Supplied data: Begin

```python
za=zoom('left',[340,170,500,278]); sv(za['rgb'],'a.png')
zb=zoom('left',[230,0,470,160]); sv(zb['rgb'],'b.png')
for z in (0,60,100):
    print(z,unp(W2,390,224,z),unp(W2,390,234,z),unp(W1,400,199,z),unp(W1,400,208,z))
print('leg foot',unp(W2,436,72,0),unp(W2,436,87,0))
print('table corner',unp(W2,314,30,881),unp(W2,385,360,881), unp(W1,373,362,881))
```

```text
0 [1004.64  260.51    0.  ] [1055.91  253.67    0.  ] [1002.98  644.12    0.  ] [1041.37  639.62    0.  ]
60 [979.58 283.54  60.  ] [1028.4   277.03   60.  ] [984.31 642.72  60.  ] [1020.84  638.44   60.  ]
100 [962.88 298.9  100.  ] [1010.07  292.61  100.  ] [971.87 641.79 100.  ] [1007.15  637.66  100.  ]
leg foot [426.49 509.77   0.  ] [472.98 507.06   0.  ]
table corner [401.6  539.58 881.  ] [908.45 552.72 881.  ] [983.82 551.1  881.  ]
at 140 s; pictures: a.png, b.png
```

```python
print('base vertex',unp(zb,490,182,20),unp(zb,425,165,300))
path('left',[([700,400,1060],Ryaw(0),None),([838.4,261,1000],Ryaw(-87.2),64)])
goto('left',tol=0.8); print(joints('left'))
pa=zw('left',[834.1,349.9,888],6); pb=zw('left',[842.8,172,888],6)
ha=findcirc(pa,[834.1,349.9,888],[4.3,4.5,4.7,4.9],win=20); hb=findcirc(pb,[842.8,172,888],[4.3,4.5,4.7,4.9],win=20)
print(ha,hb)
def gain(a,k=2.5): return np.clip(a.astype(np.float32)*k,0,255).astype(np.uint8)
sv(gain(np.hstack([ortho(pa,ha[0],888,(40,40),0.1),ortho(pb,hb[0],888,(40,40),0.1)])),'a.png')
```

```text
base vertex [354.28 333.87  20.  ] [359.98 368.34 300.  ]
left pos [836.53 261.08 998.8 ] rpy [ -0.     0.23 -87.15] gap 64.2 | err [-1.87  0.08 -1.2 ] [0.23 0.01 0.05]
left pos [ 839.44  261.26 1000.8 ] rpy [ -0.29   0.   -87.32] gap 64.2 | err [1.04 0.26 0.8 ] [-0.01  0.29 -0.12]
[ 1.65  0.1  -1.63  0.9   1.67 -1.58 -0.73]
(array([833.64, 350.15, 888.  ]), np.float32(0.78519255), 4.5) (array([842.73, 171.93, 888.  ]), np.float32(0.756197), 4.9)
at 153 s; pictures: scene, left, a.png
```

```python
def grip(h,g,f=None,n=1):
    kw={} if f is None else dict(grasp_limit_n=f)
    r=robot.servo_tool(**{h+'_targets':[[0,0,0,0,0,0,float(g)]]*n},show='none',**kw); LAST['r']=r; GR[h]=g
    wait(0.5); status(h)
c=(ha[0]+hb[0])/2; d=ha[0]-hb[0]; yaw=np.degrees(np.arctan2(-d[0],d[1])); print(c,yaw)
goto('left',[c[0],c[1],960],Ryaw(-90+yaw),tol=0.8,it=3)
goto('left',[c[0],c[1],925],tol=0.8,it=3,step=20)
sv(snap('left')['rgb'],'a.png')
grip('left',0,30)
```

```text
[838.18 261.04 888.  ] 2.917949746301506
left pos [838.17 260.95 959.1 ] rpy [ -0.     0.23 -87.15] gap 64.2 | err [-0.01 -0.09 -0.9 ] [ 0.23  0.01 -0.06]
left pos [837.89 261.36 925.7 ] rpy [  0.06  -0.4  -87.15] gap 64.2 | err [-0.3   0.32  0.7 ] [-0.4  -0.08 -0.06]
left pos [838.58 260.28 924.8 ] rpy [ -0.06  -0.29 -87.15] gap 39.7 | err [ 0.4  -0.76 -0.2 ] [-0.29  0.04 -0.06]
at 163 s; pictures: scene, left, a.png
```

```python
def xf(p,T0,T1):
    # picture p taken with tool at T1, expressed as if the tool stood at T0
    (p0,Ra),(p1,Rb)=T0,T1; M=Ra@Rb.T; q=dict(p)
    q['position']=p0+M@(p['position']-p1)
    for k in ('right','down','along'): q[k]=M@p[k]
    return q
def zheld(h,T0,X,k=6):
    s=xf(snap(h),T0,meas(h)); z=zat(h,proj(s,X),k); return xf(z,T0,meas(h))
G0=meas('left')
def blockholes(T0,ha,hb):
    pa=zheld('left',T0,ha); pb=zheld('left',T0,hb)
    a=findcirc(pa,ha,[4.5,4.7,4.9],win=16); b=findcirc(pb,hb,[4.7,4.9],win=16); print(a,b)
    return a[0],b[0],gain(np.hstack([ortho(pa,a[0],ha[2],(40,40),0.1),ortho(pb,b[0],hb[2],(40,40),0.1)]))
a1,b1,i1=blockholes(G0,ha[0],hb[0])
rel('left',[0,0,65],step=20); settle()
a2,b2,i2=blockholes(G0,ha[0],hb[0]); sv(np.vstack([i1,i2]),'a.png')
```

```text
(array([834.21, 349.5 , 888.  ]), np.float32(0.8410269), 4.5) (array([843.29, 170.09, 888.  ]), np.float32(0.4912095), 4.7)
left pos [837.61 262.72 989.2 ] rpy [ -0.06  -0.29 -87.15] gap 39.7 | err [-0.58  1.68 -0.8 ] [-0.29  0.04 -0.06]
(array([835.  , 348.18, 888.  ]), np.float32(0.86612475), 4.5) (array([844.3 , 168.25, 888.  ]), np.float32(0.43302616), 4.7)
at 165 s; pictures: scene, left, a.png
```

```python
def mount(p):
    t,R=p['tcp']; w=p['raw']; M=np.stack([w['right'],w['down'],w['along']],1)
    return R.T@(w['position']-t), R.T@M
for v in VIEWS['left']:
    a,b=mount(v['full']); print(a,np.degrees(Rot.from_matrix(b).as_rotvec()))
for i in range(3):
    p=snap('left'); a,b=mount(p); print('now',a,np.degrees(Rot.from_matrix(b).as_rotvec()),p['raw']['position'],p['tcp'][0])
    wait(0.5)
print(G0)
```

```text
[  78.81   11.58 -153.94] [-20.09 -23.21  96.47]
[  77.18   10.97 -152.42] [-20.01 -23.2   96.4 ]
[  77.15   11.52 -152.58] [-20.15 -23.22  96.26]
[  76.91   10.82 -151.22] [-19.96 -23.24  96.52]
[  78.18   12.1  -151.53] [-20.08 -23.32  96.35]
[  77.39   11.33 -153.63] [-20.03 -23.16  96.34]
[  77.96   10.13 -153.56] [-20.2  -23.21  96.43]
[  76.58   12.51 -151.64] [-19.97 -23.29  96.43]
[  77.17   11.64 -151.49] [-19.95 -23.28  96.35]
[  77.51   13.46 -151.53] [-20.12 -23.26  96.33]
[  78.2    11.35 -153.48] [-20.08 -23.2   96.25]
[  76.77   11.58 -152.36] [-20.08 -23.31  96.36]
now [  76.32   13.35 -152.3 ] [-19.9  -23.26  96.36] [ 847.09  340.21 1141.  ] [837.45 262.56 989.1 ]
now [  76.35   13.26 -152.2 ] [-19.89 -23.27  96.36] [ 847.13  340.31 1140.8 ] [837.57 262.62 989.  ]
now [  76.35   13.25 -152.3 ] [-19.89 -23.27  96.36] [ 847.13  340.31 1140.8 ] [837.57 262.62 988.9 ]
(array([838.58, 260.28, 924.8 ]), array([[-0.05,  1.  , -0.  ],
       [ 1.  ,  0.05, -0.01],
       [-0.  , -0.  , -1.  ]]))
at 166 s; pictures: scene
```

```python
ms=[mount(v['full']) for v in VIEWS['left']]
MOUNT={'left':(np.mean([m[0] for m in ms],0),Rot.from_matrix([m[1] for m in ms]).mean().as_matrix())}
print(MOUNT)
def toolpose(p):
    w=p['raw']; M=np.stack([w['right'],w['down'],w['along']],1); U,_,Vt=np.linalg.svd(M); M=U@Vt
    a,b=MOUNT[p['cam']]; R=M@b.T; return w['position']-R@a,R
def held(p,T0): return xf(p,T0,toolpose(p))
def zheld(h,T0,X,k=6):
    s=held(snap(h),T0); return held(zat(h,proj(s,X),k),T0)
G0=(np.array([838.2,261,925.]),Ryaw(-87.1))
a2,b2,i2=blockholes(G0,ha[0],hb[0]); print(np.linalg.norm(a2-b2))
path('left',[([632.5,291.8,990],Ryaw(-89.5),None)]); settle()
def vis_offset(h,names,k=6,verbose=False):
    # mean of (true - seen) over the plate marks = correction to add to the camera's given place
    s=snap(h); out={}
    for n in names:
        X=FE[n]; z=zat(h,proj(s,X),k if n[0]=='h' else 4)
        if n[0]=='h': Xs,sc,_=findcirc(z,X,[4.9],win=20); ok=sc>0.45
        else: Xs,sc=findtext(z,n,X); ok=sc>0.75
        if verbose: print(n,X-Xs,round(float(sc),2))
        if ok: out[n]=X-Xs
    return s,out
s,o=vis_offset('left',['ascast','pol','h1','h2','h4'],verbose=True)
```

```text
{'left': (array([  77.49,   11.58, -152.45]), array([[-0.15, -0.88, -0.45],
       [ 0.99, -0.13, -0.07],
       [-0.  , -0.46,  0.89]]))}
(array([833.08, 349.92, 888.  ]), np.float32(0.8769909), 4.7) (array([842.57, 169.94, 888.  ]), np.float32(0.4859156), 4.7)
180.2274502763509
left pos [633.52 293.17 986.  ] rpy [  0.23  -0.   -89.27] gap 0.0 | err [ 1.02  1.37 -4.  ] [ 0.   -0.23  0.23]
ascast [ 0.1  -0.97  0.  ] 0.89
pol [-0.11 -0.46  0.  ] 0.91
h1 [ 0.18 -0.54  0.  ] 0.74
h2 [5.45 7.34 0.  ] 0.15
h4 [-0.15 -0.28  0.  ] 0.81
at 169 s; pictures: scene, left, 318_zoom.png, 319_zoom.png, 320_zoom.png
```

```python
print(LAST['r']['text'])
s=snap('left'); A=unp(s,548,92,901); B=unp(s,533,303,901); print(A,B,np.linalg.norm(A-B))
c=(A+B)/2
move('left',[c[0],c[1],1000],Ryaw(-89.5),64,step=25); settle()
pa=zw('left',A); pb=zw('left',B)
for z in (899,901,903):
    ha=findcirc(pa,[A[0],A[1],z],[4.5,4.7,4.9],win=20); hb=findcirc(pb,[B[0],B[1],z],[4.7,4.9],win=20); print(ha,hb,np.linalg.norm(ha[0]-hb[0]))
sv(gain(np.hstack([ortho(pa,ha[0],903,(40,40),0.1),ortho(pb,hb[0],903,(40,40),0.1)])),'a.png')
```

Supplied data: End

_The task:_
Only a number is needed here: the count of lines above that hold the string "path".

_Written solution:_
2